The Feminine is linked to both Creation and Destruction. The creative principle contains within itself the destructive principle. They cannot be one without the other, and it is this tension that generates dynamism, that is, life.
Today we pursue an ideal of docile happiness, based on a distorted perception, where having many options is synonymous with being free. We aspire to a static state of well-being.
We are taught that death is the opposite of life, but the only thing opposite to life is the static. Life is dynamism and to have dynamism we need death.
A society that denies Death also denies Life. We are more dissociated than ever from the feminine. The only way to assume death, therefore life, is to integrate the feminine in all its dimensions.
The first phase of the creative process depends on the feminine in its most terrible aspect. If we do not know how to destroy, we do not know how to create. We must not confuse reproduction with creation, since reproduction is only a simulacrum of the creative act.
The feminine dwells in symbolic thinking, just as it does in myth and poetic language. These manifestations distill truth, but a truth that does not arise from rational arguments, but from imagination. It is through imagination that we can discover the secret and intimate relationships between things.
The myth is open, it lives in the variant, in the multiplicity, it is moldable like mud, we can feel its pulse between our hands. As well as the poetic language that gives us numinous glimmers, words that timidly emanate the glow of the unapproachable that is hidden behind them.
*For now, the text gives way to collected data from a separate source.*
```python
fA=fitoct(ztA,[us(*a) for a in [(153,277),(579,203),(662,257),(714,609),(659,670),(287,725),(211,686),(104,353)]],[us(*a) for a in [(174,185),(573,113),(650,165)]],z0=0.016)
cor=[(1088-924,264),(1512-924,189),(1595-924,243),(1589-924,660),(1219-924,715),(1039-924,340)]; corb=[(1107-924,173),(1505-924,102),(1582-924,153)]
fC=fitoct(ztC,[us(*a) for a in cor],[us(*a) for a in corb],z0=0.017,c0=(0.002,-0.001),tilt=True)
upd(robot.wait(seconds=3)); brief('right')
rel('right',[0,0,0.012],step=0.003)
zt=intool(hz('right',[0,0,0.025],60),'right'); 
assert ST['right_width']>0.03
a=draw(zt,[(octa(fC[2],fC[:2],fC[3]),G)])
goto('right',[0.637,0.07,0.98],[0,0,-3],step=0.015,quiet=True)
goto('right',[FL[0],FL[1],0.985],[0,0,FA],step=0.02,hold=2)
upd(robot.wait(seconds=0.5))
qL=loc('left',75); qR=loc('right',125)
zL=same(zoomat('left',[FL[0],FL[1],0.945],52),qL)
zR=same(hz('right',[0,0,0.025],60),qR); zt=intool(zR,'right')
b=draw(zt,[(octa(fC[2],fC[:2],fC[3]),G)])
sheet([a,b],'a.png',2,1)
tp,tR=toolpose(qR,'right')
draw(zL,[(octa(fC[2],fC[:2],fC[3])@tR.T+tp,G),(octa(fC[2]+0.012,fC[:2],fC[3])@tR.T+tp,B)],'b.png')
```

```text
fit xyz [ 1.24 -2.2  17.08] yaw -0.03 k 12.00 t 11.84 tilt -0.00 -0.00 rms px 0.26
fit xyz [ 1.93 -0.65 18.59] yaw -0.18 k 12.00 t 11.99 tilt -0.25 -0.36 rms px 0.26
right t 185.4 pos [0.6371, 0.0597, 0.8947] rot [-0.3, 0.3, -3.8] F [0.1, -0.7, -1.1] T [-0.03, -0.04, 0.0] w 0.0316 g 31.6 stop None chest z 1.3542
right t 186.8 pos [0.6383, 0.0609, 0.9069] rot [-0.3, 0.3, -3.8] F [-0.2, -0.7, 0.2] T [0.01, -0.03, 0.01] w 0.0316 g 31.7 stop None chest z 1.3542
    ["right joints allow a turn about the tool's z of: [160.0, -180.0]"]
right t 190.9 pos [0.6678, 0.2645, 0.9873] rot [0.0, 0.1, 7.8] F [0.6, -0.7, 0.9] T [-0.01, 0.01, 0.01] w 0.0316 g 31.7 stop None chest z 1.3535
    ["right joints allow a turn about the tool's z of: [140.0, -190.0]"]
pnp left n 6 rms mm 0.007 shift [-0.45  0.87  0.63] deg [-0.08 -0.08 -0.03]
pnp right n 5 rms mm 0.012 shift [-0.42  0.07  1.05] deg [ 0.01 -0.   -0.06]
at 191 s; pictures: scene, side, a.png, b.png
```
The contemplation of nature is the germ of mythological construction. Nature dies and is tirelessly reborn, it presents itself to us as the same but different. The sun is born and dies every day, as does the moon every twenty-eight. We can observe eternity through cycles. The infinite can only be measured in fragments.
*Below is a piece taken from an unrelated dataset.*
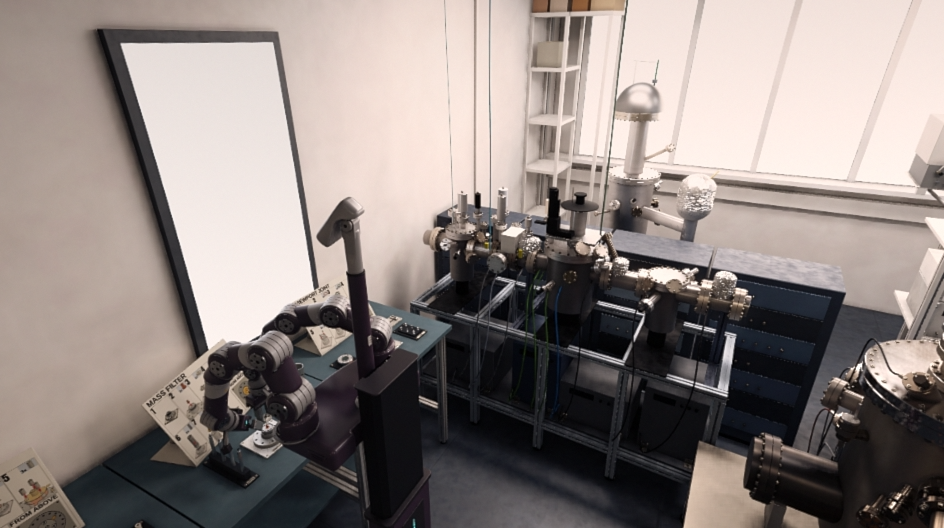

It is only through our wounds that we can remember our gifts. Right where we feel most vulnerable is hidden what we came here to give. Wounds are the thresholds through which we enter the labyrinth. Therefore, we must walk towards that which terrifies us. We have to go to meet the monster.
Many of the monsters are female figures. In Greek mythology, for example, we have the Sphinxes (the best known is that of Thebes), Charybdis and Scylla (with their six dogs around their waists), the Erinias (who tormented Orestes), Eschida (mother of famous monsters), the Gorgons, the Harpies, the Moiras, the Sirens, the Python, the Chimaera, the Lamia…
And in Hebrew mythology we have the wonderful Lilith. She is presented to us as the image of the stereotype of the fatal woman, an artifice created to represent the terrible feminine in an absolutely plain way.
We also have goddesses like the great Kali who fertilizes the earth with the blood of her victims, the mother Kali who devours everything to transform it into life.
Inanna the queen of heaven and her counterpart Ereshkigal queen of the Underworld. And we also have the witch Hecate, goddess of crossroads and roads.
These goddesses and monsters are represented as hybrid beings, they are beautiful women with snake tails, lion paws, bird wings, eagle claws, iridescent scales and multiple fierce limbs. They are linked to another order, an analogical, irrational, instinctive order, they are the custodians of the other wisdom, of the other system of thought, they are there in the Kairos, in the symbolic realm, from where myths and poetic language are born.
Life is descending and ascending from the underworld, entering and exiting the labyrinth. Hopefully, not once, but multiple times. Only by walking we can remember our own rhythm, that is how we learn to tune our own note, that intimate and non-transferable sound that is our voice. We walk to remember, and by remembering we decode the enigmas of the sphinxes.
We have many stories of descent to the underworld, most of them tell us more about the descent than the ascent. To descend we are given a series of weapons, as well as a series of advices, maps and instructions. But we are not told much about the ascent process. We must not forget that the path is twofold, there and back.
We descend through a first threshold, we walk with our weapons, maps and instructions, until we reach the deepest, darkest place and suddenly we see a spectral gleam. As we advance we discover a mirror, a mirror-threshold that no one warned us about. That mirror reveals an abysmal image of ourselves, our task is to decode the way to pass to the other side (yes, like Alice). Some think that the confrontation with these monstrous reflections leads to their annihilation, but it is quite the opposite, we must merge with them because they are our allies.
–So far, we know a little bit of the script, don’t we?–
Now let’s talk about the ascending, because remember that the path is twofold, there and back. To ascend is to give birth to ourselves. It is a painful and sublime process. At this stage of the journey we can only let ourselves be born, and that is a feminine mystery. Weapons, maps or instructions are useless.
–One of the few myths where we are told about the mystery of ascent is in the story of Inanna, but that’s for another day, because we don’t have much time–
The law of the underworld demands that something remains inside so that we can ascend. You cannot build a new order without first destroying the old one. We must allow everything to return to chaos, that ether which contains within itself all the germs of universal creation (the ascent), and only then we can create a new order.
The female monsters are the guardians of the thresholds that open the way to another turn of the spiral. Under their spectral light we feel our way back. It is their very low voice that whispers to us where to continue walking.
At the end of the ascent, we pass again through the same threshold through which we descended, which now appears the same but different. Just as we return to the world of the living, the same but different.